Skulpturen gibt es auch im Innenraum des Kulturzentrums zu sehen, so zum Beispiel von dem jungen Bildhauer Philipp Liehr. Er lässt sich inspirieren von Szenen, in denen viele Menschen emotionsgeladen zusammenkommen: auf Bahnhöfen, an Theaterausgängen oder Sportstätten. Die Gefühle, die sich dabei bei ihm selbst einstellen, hält er in schnellen Skizzen fest, auf deren Basis er direkt seine Skulpturen fertigt, ohne vorher Modelle aus Ton oder Gips zu erstellen. Bei seinen Skulpturen muss der Betrachter schon genauer hinschauen, es sind kleine präzise ausgearbeitete Figuren. So misst eine seiner Figuren, der „Iron Man“, nur 12 Zentimeter. Eine andere Technik präsentiert Claudia Hölzel, nämlich textile Kunst. Die vielfach mit Kunstpreisen ausgezeichnete Fränkin trägt farbige Stoffe mit unsichtbaren Nähten auf die Leinwand auf. Sie arbeitet dabei mit feinsten Farbabstufungen und mit den unterschiedlichsten Stoffstrukturen: Vom feinsten Organza bis zum schweren Möbelstoff, von selbstgefärbten Naturfaserstoffen bis zum synthetischen Kunstleder.
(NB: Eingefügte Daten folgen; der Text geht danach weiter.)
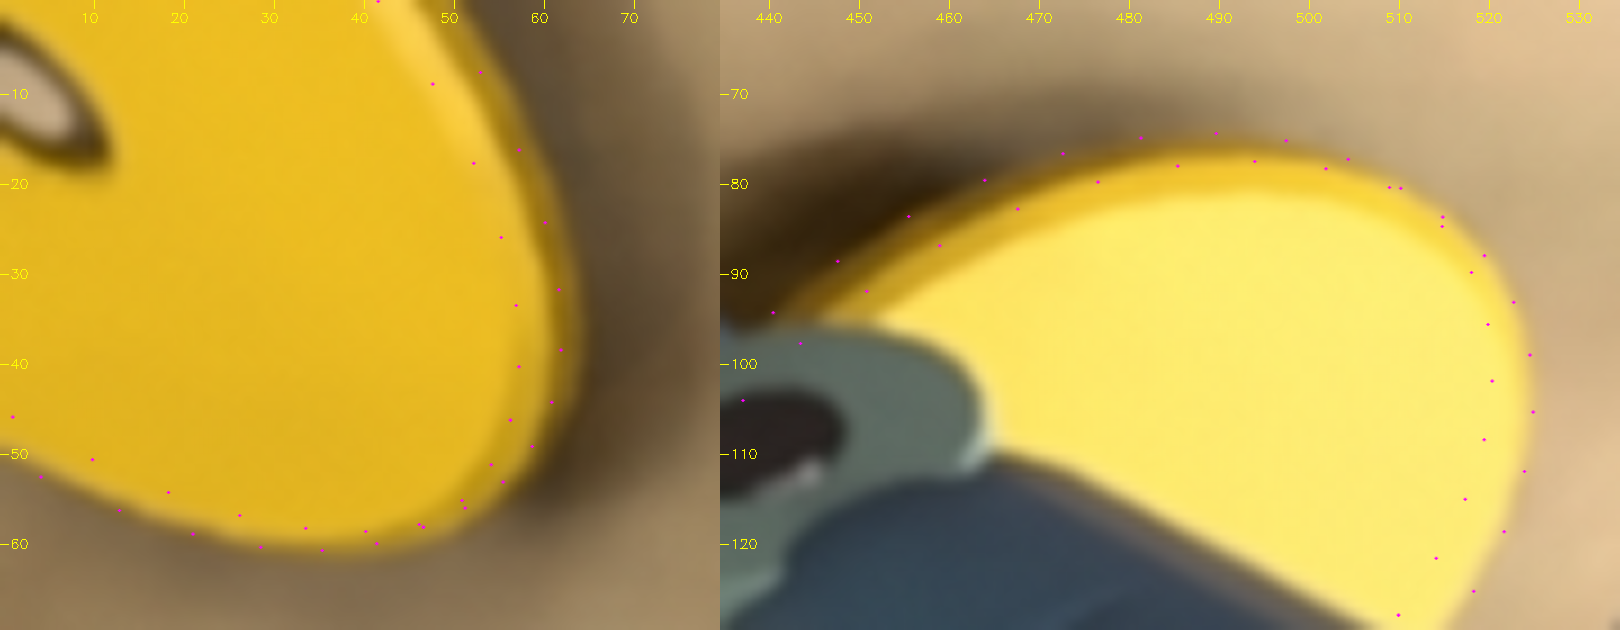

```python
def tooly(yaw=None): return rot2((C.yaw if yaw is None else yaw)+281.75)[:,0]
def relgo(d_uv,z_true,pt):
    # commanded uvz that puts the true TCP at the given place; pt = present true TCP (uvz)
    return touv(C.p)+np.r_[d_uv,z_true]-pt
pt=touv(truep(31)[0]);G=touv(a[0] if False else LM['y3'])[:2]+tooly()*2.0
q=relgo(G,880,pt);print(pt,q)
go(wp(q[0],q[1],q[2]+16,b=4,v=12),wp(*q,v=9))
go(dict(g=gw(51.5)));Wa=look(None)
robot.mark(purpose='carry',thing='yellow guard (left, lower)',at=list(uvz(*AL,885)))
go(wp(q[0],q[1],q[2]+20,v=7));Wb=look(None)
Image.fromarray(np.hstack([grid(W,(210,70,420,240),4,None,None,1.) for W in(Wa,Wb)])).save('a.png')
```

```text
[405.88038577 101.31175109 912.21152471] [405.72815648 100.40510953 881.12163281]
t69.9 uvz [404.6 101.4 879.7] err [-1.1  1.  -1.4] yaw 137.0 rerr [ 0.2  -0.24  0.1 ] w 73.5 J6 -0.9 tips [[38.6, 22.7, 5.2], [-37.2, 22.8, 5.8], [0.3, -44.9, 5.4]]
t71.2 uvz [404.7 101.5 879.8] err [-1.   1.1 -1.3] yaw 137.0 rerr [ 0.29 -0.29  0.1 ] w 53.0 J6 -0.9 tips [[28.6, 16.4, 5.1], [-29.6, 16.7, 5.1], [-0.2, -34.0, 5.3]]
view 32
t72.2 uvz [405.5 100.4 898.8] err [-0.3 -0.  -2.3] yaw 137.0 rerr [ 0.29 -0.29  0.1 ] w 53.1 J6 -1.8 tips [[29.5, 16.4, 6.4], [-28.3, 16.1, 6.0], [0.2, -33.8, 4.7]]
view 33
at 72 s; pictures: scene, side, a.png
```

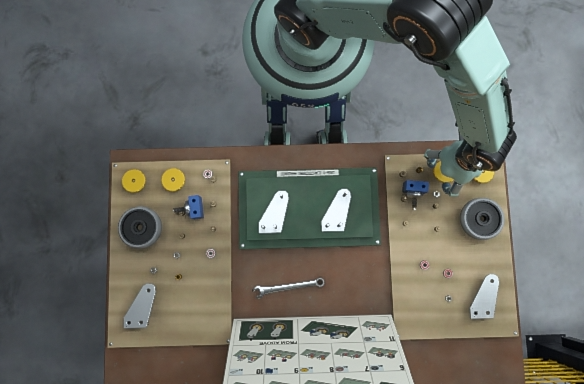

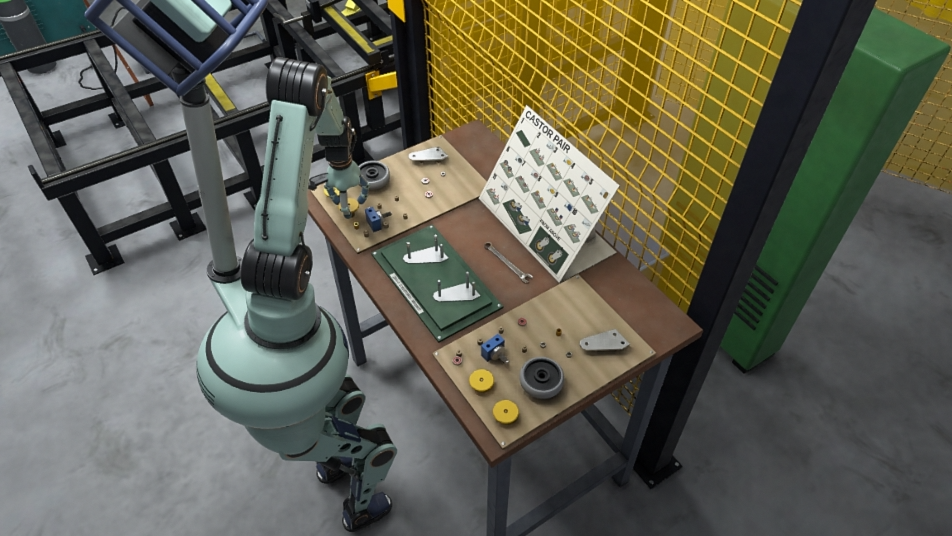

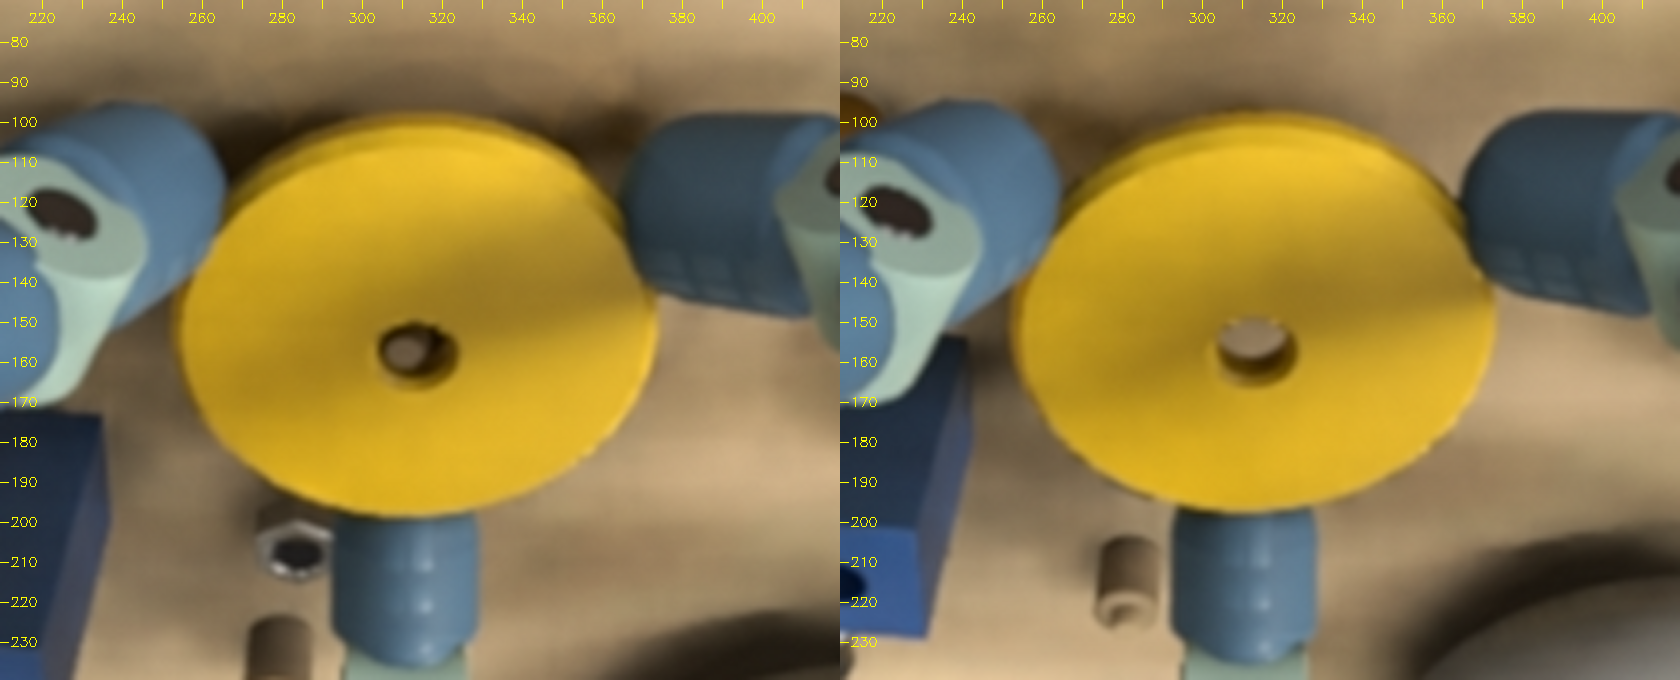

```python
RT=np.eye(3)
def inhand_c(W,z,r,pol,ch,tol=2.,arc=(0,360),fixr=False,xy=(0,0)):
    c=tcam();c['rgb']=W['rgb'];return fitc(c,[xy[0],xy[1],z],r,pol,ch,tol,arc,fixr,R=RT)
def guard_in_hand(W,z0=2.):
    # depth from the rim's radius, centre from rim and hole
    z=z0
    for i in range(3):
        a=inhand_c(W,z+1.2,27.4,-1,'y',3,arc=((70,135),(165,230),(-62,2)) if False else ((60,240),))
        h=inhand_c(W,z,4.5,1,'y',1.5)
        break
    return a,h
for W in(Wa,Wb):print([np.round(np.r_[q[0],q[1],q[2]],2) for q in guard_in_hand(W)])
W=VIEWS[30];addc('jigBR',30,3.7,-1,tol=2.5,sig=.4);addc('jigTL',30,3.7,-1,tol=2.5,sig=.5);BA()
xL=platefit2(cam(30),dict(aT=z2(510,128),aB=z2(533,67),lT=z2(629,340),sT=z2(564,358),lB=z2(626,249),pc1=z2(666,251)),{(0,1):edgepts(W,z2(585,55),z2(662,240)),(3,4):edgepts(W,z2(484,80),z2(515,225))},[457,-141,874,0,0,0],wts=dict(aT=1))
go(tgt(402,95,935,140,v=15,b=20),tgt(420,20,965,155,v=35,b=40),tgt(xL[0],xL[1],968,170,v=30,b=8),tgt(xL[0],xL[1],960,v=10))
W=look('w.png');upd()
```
Berührend sind die Fotoarbeiten der Österreicherin Brigitta-Maria Lankowitz. Das Flüchtlingsdrama im Mittelmeer beschäftigt sie seit langem. Bei den tausenden dort ertrunkenen Flüchtlingen gewinnt ihre Fotoserie „Lampedusa“ traurige Aktualität. Die Fotografien vermitteln in erschütternder Eindringlichkeit die Sehnsucht der Flüchtlinge aus Afrika und gleichzeitig die Vergeblichkeit ihrer Hoffnung. Ein den Truderinger bereits vertrauter Bildhauer ist Peter Schwenk. 2011 hat er mit seiner „Erzählkugel“ den Publikumspreis gewonnen. Die silberne Skulptur konnte mithilfe des BA angekauft werden und prägt seitdem den Eingang des Kulturzentrums. Diesmal zeigt Peter Schwenk eine neue, hoch aufstrebende Komposition. In einer Art Turm scheinen die vielen Kugeln in tänzerischer Spannung nach einem neuen Gleichgewicht zu suchen.

Die Vernissage findet an diesem Donnerstag, 13. April, um 19 Uhr statt, die Eröffnungsrede hält Dr. Hans-Georg Küppers. Die Kunst-Tage sind dann über die Ostertage von Karfreitag, 14., bis Montag, 17. April, jeweils von 14 bis 18 Uhr geöffnet. Der Eintritt ist frei.